Improved blood flow will allow surgical wounds to heal more quickly since they are receiving more oxygen. This also reduces the chance of infection.
Surgery is usually followed by radiation, chemotherapy, or endocrine therapy to eradicate all remnants of cancer. Having fewer complications after surgery means that you can start your other therapies sooner, making it more likely that you achieve remission.
Movement soon after surgery helps reduce postoperative fatigue, constipation, and sleep disruption, all factors that can slow the healing process.
Exercise after surgery is a great way to regain your strength and improve your health, but it must be approached with care. Everyone’s recovery timeline is different, so you should work with your surgeon and rehabilitation team to plan your exercise regime. Here are some general guidelines to keep in mind for activity after surgery:
Start slow, and listen to your body by honoring mobility restrictions and reduced energy levels.

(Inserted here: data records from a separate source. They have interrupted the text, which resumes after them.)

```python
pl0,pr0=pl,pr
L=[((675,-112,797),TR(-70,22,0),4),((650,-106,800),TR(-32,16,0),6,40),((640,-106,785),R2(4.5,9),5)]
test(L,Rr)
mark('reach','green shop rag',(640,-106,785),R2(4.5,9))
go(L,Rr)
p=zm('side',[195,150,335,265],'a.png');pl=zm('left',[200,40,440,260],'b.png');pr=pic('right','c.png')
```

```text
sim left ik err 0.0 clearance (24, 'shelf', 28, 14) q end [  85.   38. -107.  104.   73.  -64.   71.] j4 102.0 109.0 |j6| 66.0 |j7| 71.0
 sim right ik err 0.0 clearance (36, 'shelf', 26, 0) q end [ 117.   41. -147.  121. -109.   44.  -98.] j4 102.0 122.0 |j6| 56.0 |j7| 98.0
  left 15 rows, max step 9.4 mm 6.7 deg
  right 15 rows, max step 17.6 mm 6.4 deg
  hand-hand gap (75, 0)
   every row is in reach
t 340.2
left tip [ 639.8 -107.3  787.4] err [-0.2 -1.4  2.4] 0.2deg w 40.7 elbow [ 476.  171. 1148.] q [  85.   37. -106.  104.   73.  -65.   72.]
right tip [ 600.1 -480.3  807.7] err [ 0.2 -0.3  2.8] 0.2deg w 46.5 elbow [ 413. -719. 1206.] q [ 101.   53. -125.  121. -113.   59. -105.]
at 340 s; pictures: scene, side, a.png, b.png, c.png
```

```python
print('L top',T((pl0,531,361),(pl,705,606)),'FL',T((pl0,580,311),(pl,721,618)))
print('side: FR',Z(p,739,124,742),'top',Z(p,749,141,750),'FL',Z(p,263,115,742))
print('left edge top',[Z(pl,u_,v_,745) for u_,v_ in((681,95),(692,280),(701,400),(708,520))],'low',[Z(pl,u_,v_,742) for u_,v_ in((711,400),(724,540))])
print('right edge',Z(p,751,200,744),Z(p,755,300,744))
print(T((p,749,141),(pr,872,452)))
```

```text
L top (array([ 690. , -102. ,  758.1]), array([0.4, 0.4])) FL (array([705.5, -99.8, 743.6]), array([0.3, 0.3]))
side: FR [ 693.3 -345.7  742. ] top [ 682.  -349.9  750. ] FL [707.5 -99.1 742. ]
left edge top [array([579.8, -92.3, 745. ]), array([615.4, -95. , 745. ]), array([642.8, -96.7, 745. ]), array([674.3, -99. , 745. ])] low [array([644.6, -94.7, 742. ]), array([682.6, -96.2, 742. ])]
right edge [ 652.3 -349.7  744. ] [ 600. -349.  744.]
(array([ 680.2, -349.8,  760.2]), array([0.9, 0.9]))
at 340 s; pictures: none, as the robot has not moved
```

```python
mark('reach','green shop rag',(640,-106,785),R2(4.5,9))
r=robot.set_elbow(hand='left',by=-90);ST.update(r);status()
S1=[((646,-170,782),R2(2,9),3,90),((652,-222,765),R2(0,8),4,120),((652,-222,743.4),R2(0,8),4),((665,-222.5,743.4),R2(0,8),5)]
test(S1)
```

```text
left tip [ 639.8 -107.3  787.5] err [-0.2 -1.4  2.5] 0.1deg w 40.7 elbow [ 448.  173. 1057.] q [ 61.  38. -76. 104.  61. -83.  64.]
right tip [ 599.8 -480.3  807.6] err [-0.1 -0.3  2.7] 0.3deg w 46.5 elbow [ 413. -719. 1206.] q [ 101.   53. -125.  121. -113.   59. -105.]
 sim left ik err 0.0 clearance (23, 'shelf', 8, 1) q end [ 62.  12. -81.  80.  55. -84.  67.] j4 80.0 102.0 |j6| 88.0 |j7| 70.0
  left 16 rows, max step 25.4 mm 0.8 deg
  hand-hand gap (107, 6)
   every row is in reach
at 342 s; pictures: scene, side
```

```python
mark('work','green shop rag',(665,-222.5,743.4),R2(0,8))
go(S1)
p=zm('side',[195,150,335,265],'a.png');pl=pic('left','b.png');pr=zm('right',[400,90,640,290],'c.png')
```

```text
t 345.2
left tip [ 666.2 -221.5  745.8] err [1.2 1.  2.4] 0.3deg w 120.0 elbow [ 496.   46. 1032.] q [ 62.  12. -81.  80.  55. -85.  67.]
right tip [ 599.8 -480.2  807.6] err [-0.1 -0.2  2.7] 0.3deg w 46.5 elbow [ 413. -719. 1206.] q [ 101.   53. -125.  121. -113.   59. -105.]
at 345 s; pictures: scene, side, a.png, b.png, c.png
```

Protect your incision and surgical area. You should not incorporate any movements that strain the healing site until cleared by your care team. Keep the area clean, dry, and be sure to monitor for any changes like redness, drainage, or swelling. Working on your posture and some gentle shoulder and chest mobility work will help prevent tightness in the healing tissue.
Notify your team right away if you’re experiencing lasting swelling in the arm or chest.
Don’t push through pain and fatigue.
Stay connected to your rehabilitation team to ensure your exercises are safe and you are recovering normally.
Movement as Medicine for Remission that Lasts
For all of the reasons listed above, movement is a long term investment in your remission, resilience, and quality of life. The same mechanisms that help you heal faster also play a role in keeping cancer from returning.
Research consistently shows that women who maintain regular physical activity after breast cancer treatment have lower risk of recurrence and longer overall survival compared to those who are inactive. Exercise helps regulate the hormones and metabolic pathways linked to tumor growth, keeps body fat and insulin levels in check, and strengthens immune surveillance, the body’s natural ability to detect and eliminate abnormal cells before they can take hold. The key is consistency.
At Reunion Rehabilitation Hospital, our therapists understand that recovery doesn’t end when treatment does. Through guided, individualized exercise programs, we help survivors restore their strength, prevent complications like lymphedema, and build habits that support lifelong wellness.